Later this Spring, the administration is expected to take its first crack at adjusting the rules for the QPP starting in 2018. ASTRO is urging the administration to continue elements of the program’s “Pick your Pace” approach, which allows flexibility in initial participation. ASTRO also urges the administration to ensure that radiation oncologists have an opportunity to participate in an advanced APM specific to radiation oncology.
In April, Secretary Price asked medical specialty societies to develop and propose APMs, and ASTRO is doing just that—putting the finishing touches on a model that would create episode payments for cancers treated with radiation oncology and incentivize adherence to relevant clinical guidelines. ASTRO met with Medicare officials in March to discuss the model and we are pleased by the agency’s positive reception and interest in collaborating. ASTRO-backed legislation passed in 2015 requires Medicare to issue a report to Congress on the development of an APM for radiation oncology, and ASTRO is hopeful that the report will embrace ASTRO’s efforts. Medicare has scheduled a public forum to discuss the report and radiation oncology APMs on May 3, and ASTRO is working closely with stakeholders to build support for the model.
While there are some early reasons for optimism on Medicare physician payment issues with the new administration, President Trump’s first budget proposal could mean dire consequences for the medical research community.
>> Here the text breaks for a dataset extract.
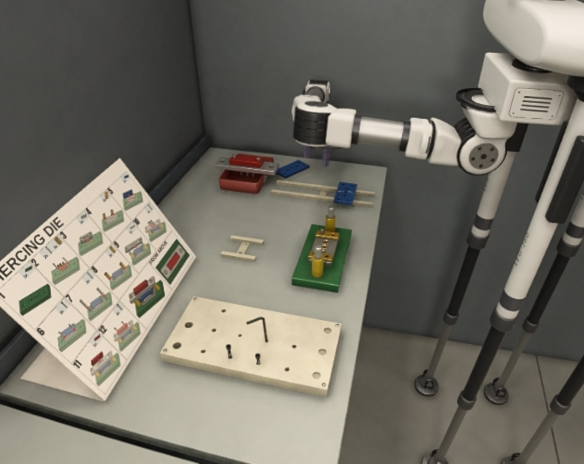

In March, the administration proposed a $1.2 billion cut for the current fiscal year to the $32.3 billion budget for the National Institutes of Health, which would also cut funding for the National Cancer Institute, and a $5.8 billion reduction for 2018. Testifying on Capitol Hill, Secretary Price justified the cut as needed to rein in overhead expenses at research institutions and reduce redundancies and waste.
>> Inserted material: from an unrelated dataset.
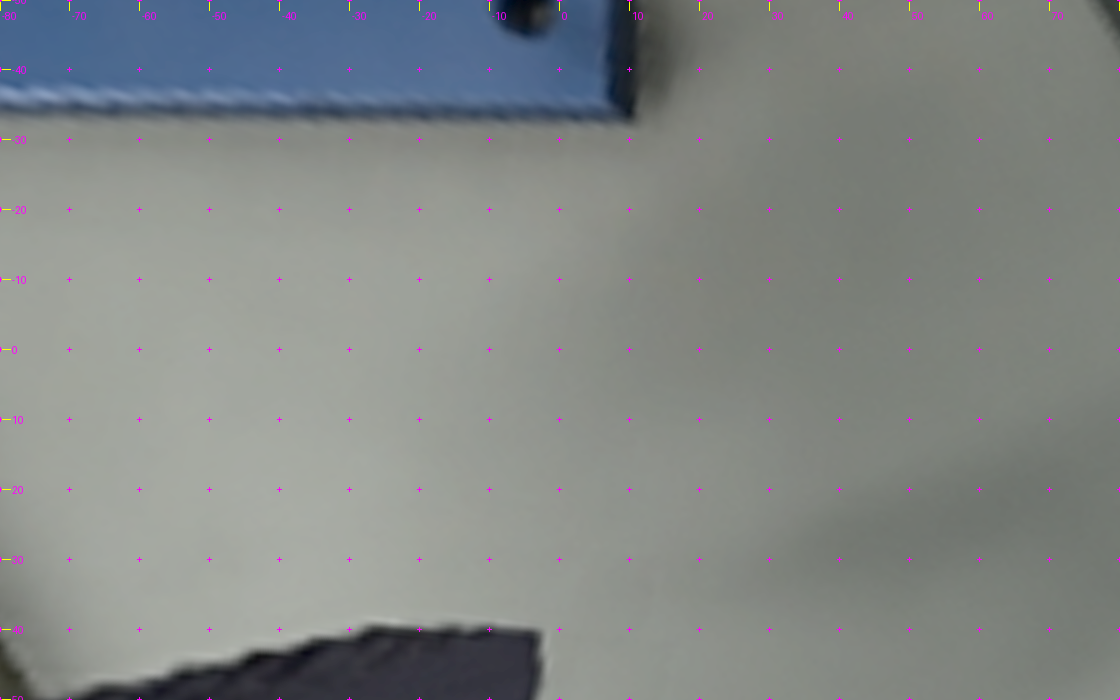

ASTRO and cancer research advocates quickly challenged the proposal as a devastating blow to cancer diagnosis and treatment and noted that the proposal comes on the heels of the recent bipartisan breakthrough on research funding through passage of the 21st Century Cures Act. ASTRO is pleased that many influential members of Congress have said they have no interest in reversing course and accepting President Trump’s proposed cuts to medical research.
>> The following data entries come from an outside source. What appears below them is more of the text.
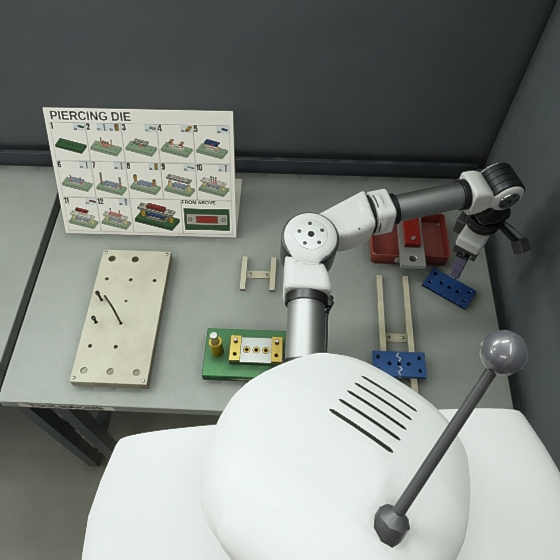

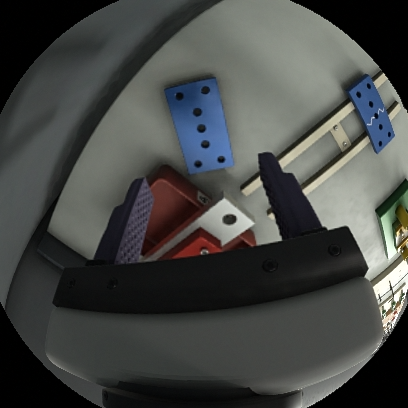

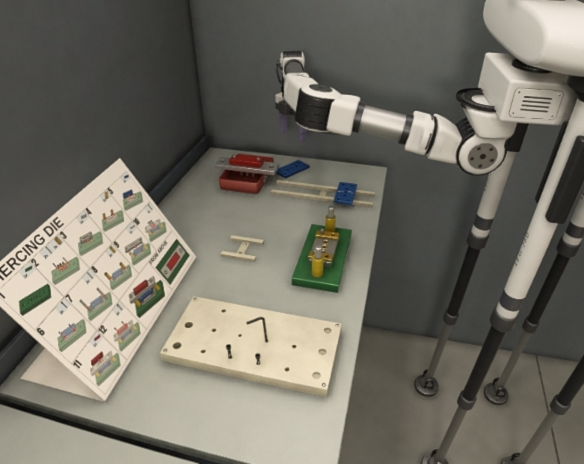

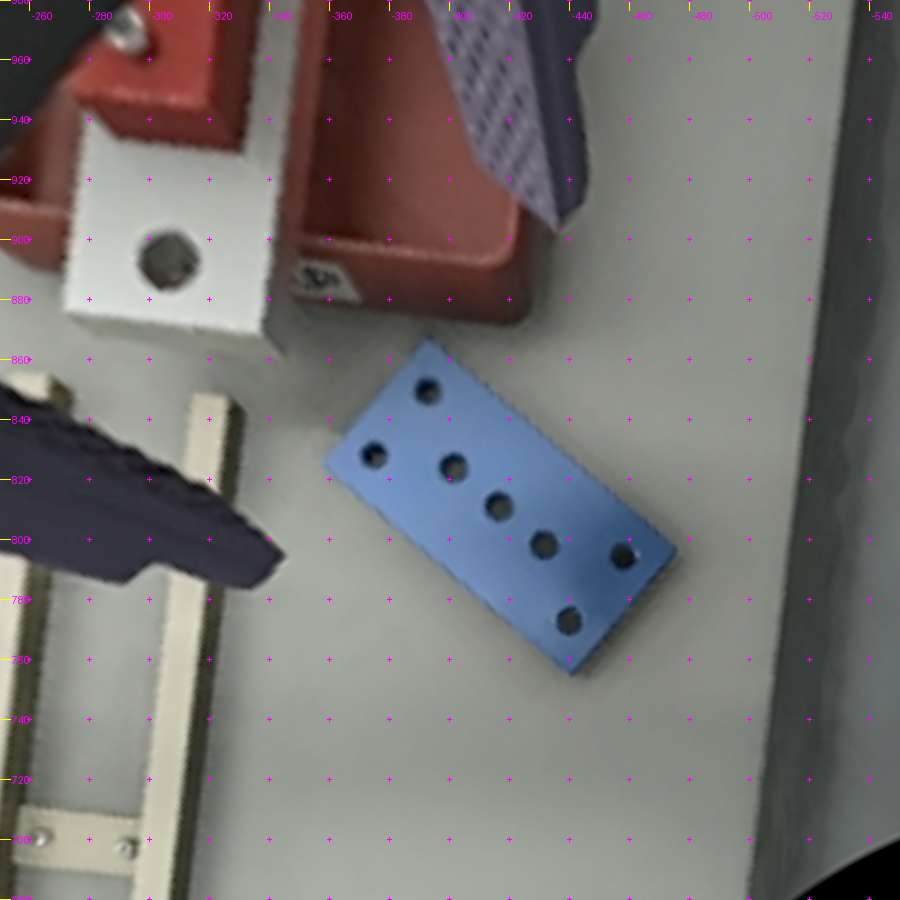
The whirlwind first 100 days culminates around the same time legislation funding the government runs out, setting up a spending battle as Republicans will need at least some Democratic votes in the Senate to avoid a government shutdown. While both sides are indicating that a shutdown is unwanted, there’s enough tension and hot-button issues at play that anything is possible.
It’s not fair to judge a presidency with more than 1,350 days remaining, but with 2018 midterm election campaigns underway, contenders already jockeying for the 2020 presidential election and major radiation oncology issues yet to be resolved, it’s already time to begin assessing the Trump administration’s impact on cancer policy. With many pressing issues ahead, ASTRO and radiation oncology advocates will need to remain vigilant and engaged.